Examples of works in the presentation include Fyerool Darma’s Kitschmensch with many failed flags of 1963 Maphilindo Confederation (Reworked), a piece of wearable art modelled on a sleeping bag that recalls the popularity of backpacking in Southeast Asia. The suit is a patchwork of textiles that boast anodyne, touristic imagery of the region. Its aesthetics of kitsch and inauthenticity recuperates the largely forgotten Maphilindo entity, a proposed confederation of Malaysia, Philippines and Indonesia that occurred in the 1960s. The deployment of the signifiers of so-called bad taste and mass culture, from cheap fabrics to flat images to low-budget travel, evokes a peculiarly Southeast Asian visual vernacular, as well as its postcolonial imperatives.

A series of images by Indonesian artist Maryanto highlights the exploitative, extractivist relationship between the natural ecosystem and mass tourism in Indonesia, in particular on the islands of Bali, Karimunjawa and Java. In an Indonesian context, tourism is not only defined by the steady stream of international visitors but is increasingly driven by a rapidly growing Indonesian middle-class. Tourist destinations have sprung up all over the country to serve this domestic demand, with natural sites transformed into theme park-like representations of themselves overnight.
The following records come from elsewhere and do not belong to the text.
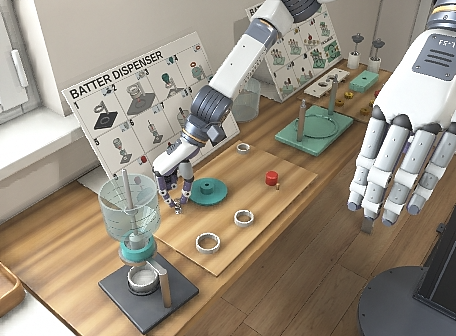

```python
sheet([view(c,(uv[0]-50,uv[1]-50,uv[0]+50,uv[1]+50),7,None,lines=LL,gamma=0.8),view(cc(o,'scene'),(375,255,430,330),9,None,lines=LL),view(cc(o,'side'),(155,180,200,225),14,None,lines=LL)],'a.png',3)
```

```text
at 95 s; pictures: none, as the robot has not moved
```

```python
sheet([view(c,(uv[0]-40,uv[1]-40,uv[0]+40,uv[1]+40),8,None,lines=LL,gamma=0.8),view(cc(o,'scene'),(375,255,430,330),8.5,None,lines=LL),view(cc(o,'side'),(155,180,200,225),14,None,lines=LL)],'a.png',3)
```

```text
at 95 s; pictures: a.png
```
Quynh Dong’s video piece, In the Banana Forest, folds together multiple folkloric concepts as well continues her ongoing examination of stereotypes of Vietnamese and Asian cultures. In a scene that is almost dreamlike, gold-green-clad performers sway and dance amongst banana trees, performed by Butoh dancers. This piece combines elements of dance, music, literature, sculpture and painting into an image of stereotypical Asian culture. The composition of the video is inspired by the aesthetics of traditional Vietnamese lacquer paintings, with the artist drawing on the imagery of the banana tree as well as Vietnamese writer Nguyen Tuan’s novel “Vang bóng một thời” (“Echo and Shadow Upon a Time”).

The presentation is an attempt to framework an otherwise disparate set of artistic practices and priorities into a new mode of seeing and sensing Southeast Asia, an experiment in self-definition through the amplification of essentialized, exoticized tropes.